Apple’s M1 Pro and M1 Max chips were a GPU-shaped warning to Nvidia and AMD last year, and now Apple has cranked up the heat with its new M1 Ultra. Apple claims it will rival Nvidia’s giant RTX 3090 graphics card, the fastest GPU on the market right now. But how does Apple think it can beat an RTX 3090? It turns out, last year’s M1 Max has some secret sauce inside.
Apple’s new M1 Ultra is a surprising combination of two M1 Max dies, fused together to create a single powerful chip. The M1 Max has a secret high-speed interface that allows Apple to combine two chips into one. The result is an M1 Ultra chip that has double the CPU cores, double the memory, double the memory bandwidth, and most importantly, double the GPU cores.

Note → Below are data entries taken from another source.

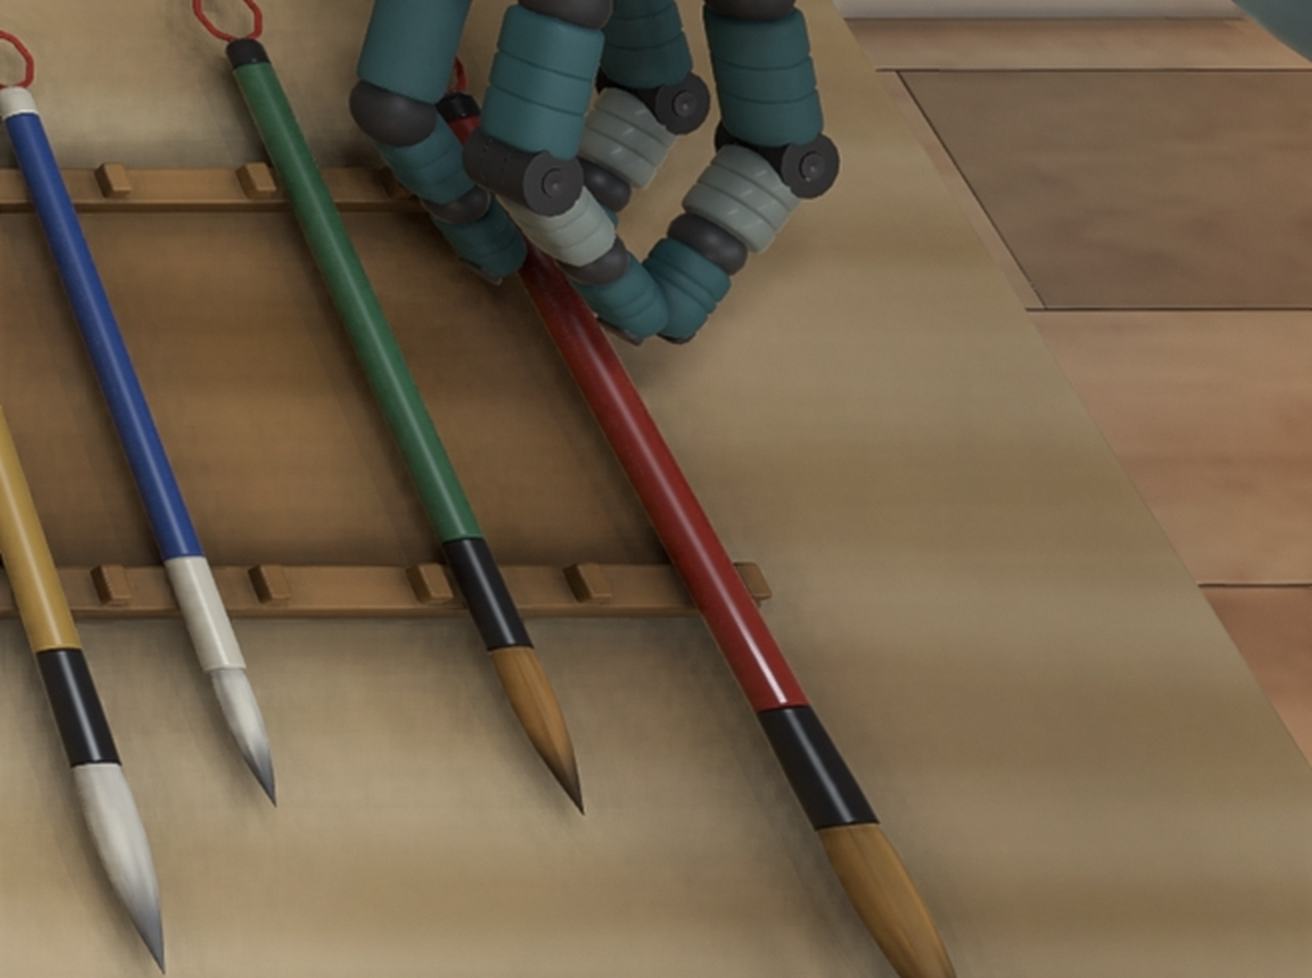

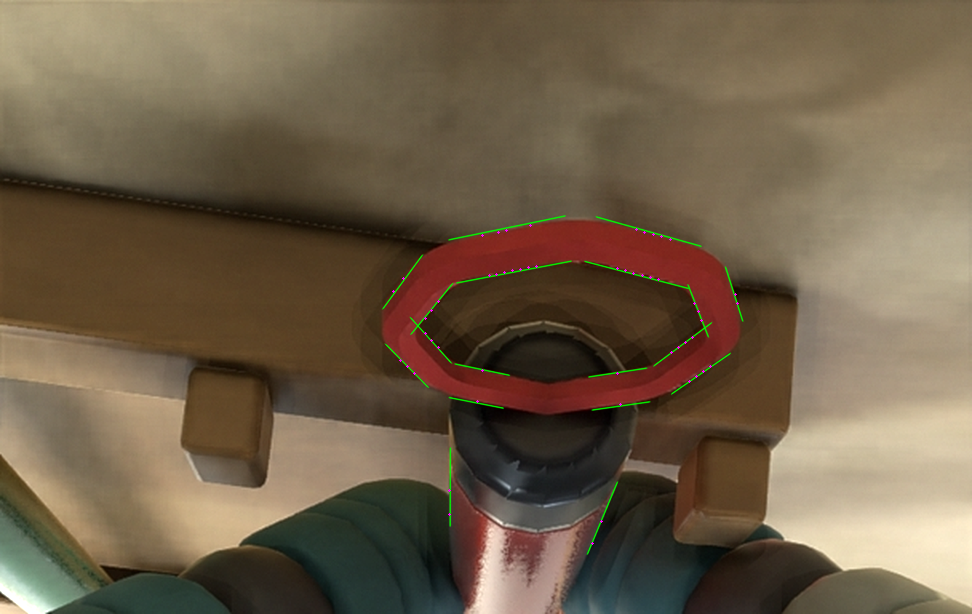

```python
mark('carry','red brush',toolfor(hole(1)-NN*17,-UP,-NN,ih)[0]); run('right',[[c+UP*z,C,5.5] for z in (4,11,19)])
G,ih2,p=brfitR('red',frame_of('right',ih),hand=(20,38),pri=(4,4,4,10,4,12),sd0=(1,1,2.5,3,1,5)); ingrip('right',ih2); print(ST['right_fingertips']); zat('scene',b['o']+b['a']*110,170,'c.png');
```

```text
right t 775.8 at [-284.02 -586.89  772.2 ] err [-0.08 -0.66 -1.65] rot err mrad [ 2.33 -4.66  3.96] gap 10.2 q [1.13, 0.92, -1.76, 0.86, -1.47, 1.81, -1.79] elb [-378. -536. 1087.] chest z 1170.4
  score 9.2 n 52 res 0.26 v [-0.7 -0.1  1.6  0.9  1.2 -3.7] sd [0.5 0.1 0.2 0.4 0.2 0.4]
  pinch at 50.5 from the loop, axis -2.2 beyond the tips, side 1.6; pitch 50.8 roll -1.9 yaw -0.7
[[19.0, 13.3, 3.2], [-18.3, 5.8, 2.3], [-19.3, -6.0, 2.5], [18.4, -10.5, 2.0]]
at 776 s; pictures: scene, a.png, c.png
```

Apple calls this combination UltraFusion, and it’s effectively Apple’s own 2.5D chip packaging implementation. The chip industry has been turning to chiplets to design processors for years, with AMD’s Zen 2 and Zen 3-based Ryzen chips leading the pack for modern chiplet designs and until recently, performance. Apple rivals like Intel, Samsung, and Qualcomm are in the early stages of working together on a new standard that could let companies build processors out of Lego-like chiplets. Apple is ahead of the pack with a chip that fuses together two separate GPUs.
Nvidia and AMD have built similar solutions for combining two GPUs in the past, but as AnandTech points out, it looks like Apple has solved the holy grail of multi-GPU design here. Apple’s UltraFusion tech supports an impressive 2.5TB/s of bandwidth between the two M1 Max chips. That’s a huge bandwidth jump over what Nvidia offers with NVLink for SLI or AMD with Infinity Fabric, which are used as high-speed links between GPUs.
Apple’s high-speed link means the two separate M1 Max GPUs will be shown as a single GPU in macOS, allowing apps to easily tap into the combined power. That should mean apps and games don’t have to do anything special to utilize the power of the M1 Ultra, whereas games have had to natively support Nvidia’s SLI implementation on Windows in the past to see any performance improvements.
Nvidia has practically killed off multi-GPU support with its RTX 30-series, with only the RTX 3090 offering NVLink support. Combining two RTX 3090s together for productivity or gaming rigs has hugely mixed results, though. Games that natively support SLI will offer performance benefits, while most won’t offer any uplift and some will even see a performance drop.
The RTX 3090 is the fastest GPU on the market right now — until Nvidia finally delivers its delayed RTX 3090 Ti — and Apple claims the M1 Ultra can beat a single RTX 3090 while using 200 watts less of power.
Apple made similar claims about its M1 Max beating the RTX 3080 last year, but real-world results were mixed. For productivity-focused loads, the M1 Max performed extremely well up against the RTX 3080. Some reviewers found the M1 Max slightly slower than a comparable RTX 3080 system for Adobe Premiere Pro tasks, but its relative performance really depended on the task at hand.
Apple has squeezed its M1 Ultra inside its new Mac Studio, a desktop computer that’s not much bigger in terms of volume than Nvidia’s RTX 3090. The Mac Studio is incredibly powerful thanks to the M1 Ultra, and Apple has designed it to replace the 27-inch iMac and even Mac Pro models for many.
Apple is focused squarely on productivity applications — not gaming — with its M1 Ultra and Mac Studio. Both the M1 Max and M1 Pro suffered in gaming reviews, performing similarly to an RTX 3060 in many titles. The M1 Ultra isn’t going to magically solve the lack of macOS games, or that most cross-platform games are still x86.
We’ll have to wait for the reviews to see what double the GPU cores does to performance for productivity apps, but Apple’s already impressive start with the M1 Pro and M1 Max looks to be leaping ahead with the M1 Ultra. It has taken Qualcomm and Microsoft years to deliver laptop-like performance on ARM-based chips for Windows, and Apple is already delivering workstation-level performance here.
Where things will get really interesting with Apple’s chip design is the Mac Pro. Apple’s existing Mac Pro is powered by Intel Xeon CPUs and AMD’s Radeon PRO W6000X GPUs. Apple ended its event yesterday by teasing an Apple Silicon version of its Mac Pro machine “for another day.” Bloomberg reporter Mark Gurman revealed last year that the Mac Pro will ship with up to 40 CPU cores and 128 GPU cores. If you’re keeping count, that’s double the M1 Ultra.
The M1 Ultra inside the Mac Studio will give us an early look at exactly how well Apple’s core count and GPU performance can scale up to high-end systems. It’s a preview of what’s to come when Apple delivers the Mac Pro with the best of what its Apple Silicon can deliver.